When we clutter our homes and offices, we usually come across objects that we have thought about getting rid of dozens (maybe hundreds) of times, yet never did.
Newton’s First Law of Motion can explain how clutter lingers in our spaces for much longer than it is necessary. An object (clutter) will stay at rest until a force (motivation) of equal or greater value acts upon it. The thought, “I should get rid of that,” is not a force of equal or greater value than the clutter. As unfortunate as it may be, thoughts alone cannot move clutter. We simply cannot wish away our unwanted objects. We actually have to DO something, take action in a very literal sense.

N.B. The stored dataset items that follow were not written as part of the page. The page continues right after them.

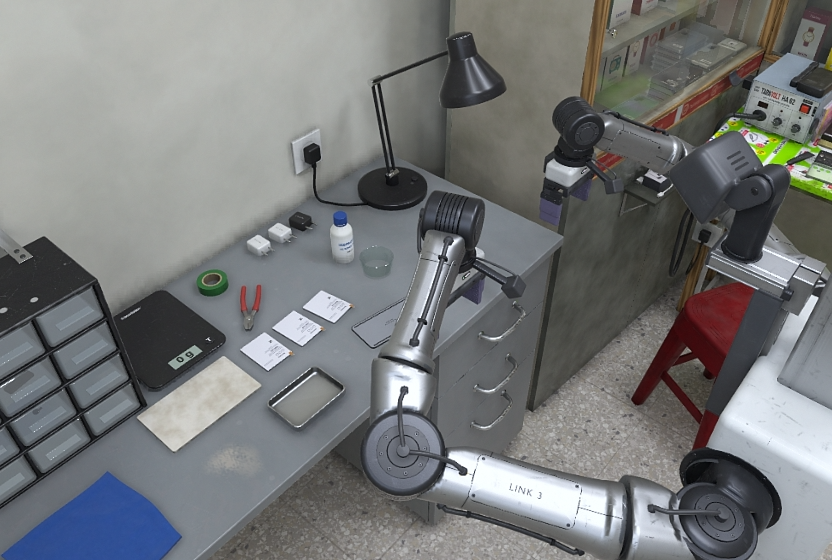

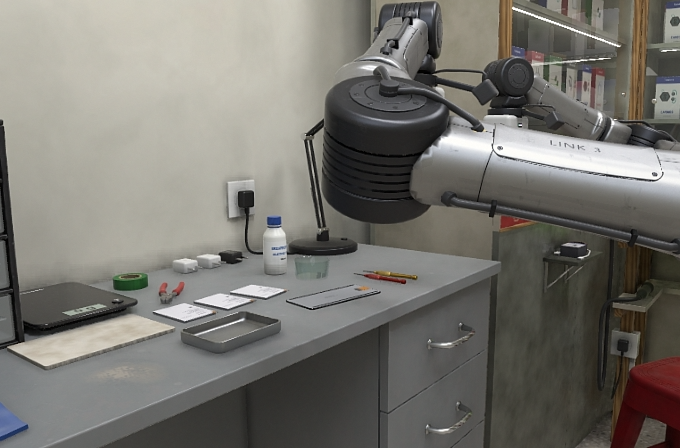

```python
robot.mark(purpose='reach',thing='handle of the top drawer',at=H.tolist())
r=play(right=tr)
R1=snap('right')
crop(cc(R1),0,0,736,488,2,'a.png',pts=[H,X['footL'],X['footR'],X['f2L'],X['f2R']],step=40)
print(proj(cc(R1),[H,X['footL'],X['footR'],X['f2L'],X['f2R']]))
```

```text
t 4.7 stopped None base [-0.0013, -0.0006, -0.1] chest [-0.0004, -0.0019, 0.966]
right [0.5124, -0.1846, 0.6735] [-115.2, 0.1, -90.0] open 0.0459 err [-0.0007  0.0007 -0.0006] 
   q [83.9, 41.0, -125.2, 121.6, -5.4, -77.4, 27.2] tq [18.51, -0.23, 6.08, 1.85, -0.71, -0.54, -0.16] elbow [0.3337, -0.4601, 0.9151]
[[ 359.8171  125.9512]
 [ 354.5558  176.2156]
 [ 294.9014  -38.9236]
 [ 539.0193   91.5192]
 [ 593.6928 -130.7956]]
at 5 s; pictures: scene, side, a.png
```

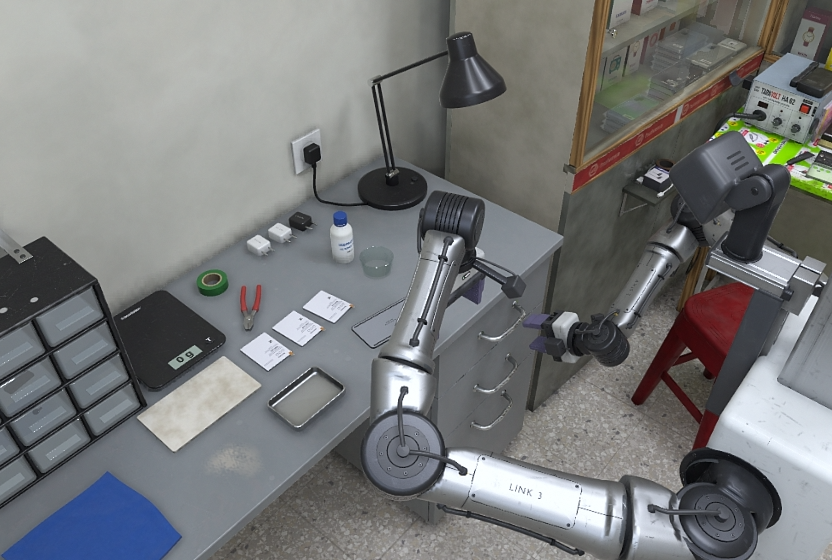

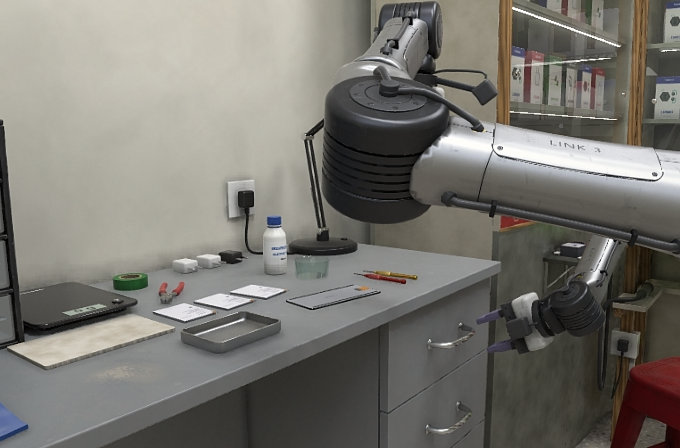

The other case of Newton’s First Law also applies here. An object (me) will continue in motion until a force (motivation) of equal or greater value acts upon it. Usually when we see clutter, it is while we are preoccupied by some other task or thought. We are on a path to take care of the immediate need, like quenching our thirst or answering the phone; not to stop and deal with clutter. Then later, we might think about it again only to be on a different path, like in the shower or driving to work. The motivation to clear the clutter was not equal to or greater than whatever else it was we wanted to be doing.
The only way to deal with the clutter in our lives is to break the patterns of inertia, and create the motivation to do something about all the stuff we do not want or need.

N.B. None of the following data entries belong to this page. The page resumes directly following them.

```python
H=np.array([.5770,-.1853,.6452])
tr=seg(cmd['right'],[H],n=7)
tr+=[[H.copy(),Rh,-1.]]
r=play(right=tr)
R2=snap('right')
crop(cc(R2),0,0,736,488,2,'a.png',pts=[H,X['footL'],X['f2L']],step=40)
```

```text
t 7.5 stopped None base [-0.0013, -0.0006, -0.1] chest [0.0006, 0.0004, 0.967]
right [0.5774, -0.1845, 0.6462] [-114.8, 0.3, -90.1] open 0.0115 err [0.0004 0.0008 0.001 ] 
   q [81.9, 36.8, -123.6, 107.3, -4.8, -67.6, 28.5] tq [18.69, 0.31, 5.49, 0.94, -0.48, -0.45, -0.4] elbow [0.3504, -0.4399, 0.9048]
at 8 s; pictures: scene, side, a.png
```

Surprisingly, the best way to create motivation (force) of equal or greater value to change the course of our clutter is to simply acknowledge that we have the power (velocity) to change the situation. We have to move beyond simply thinking “I need to get rid of that,” and take the action necessary to get rid of the object once and for all. Knowing that the object will not move itself and requires a force to act upon it can go a long way in helping you to clear the clutter you encounter regularly in your life.

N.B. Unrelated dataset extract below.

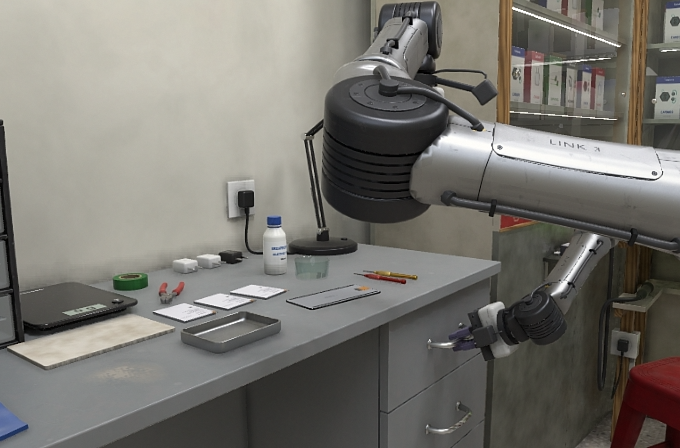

It can be helpful to have boxes strategically placed around your home in which to collect these items: laundry room, garage, at the base of the stairs or in your closet. Have a designated box for items to be returned to other people or simply given away. It should be in a location where you see it on the way out of your home, a box for items you wish to sell, which should be small, and a box for charitable donations. Everything else can go into the recycle bin or the trash can. When you come across a piece of clutter, pick it up and carry it to the appropriate box, even if it is a little out of the way. When one box is full, deal with all of the boxes.
The easier your system to handle clutter, the less force (motivation) it takes to get the unwanted objects (clutter) out of your home.